Now, create another class named MyView which implements IView interface. This class actually renders the view. MYView class code looks like below:

 public class MyView : IView
    {
        private string _viewPhysicalPath;

        public MyView(string ViewPhysicalPath)
        {
            _viewPhysicalPath = ViewPhysicalPath;
        }

        #region IView Members

        public void Render(ViewContext viewContext, System.IO.TextWriter writer)
        {
            //Load File
            string rawcontents = File.ReadAllText(_viewPhysicalPath);

            //Perform Replacements
            string parsedcontents = Parse(rawcontents, viewContext.ViewData);

            writer.Write(parsedcontents);
        }

        #endregion

        public string Parse(string contents, ViewDataDictionary viewdata)
        {
            return Regex.Replace(contents, "\\{(.+)\\}", m => GetMatch(m,viewdata));
        }

        public virtual string GetMatch(Match m, ViewDataDictionary viewdata)
        {
            if (m.Success)
            {
                string key = m.Result("$1");
                if (viewdata.ContainsKey(key))
                {
                    return viewdata[key].ToString();
                }
            }
            return string.Empty;
        }
    }

Render method of the class loads the view files and injects view data into the view, and writes that result into a text writer.

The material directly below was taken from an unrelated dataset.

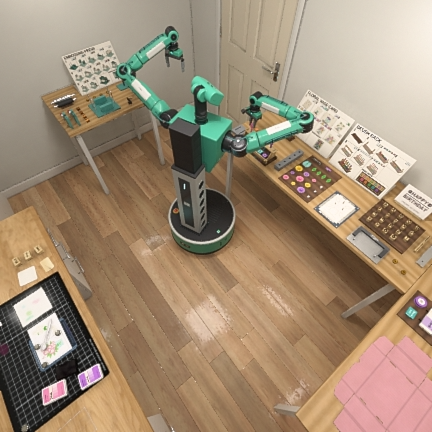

Before use, custom view engine is required to register view engine into Global.asax file using the following code:

protected void Application_Start()
 {
       AreaRegistration.RegisterAllAreas();

       RegisterGlobalFilters(GlobalFilters.Filters);
       RegisterRoutes(RouteTable.Routes);

       //Register your View Engine Here.
       ViewEngines.Engines.Add(new MyViewEngine());
}

Now create a controller file into controller folder named myViewController and define index action into the controller. Your controller class will look like below:

public class myViewController : Controller
 {
      //
     // GET: /myView/
     public ActionResult Index()
     {
         ViewData["Message"] = "Hello World!";
         return View();
     }
}

Now add the simple HTML File into View/MyView/ folder and give the name of the file like index.myview. Your view file markup looks like below:

<html>
<head>
             <title>Index MyView </title>
</head>
<body>{message}
</body>
</html> 

Now run the application and type URL /MyView /Index. You will get output of the Hello World! into the browser. The MyView class loads the index.myview file and replaces {message} with hello world! and renders the HTML Page.

Conclusion

After developing Custom View Engine, we can say that MVC team has done an awesome job at providing a very flexible framework for us to tweak and customize it so it fits our applications.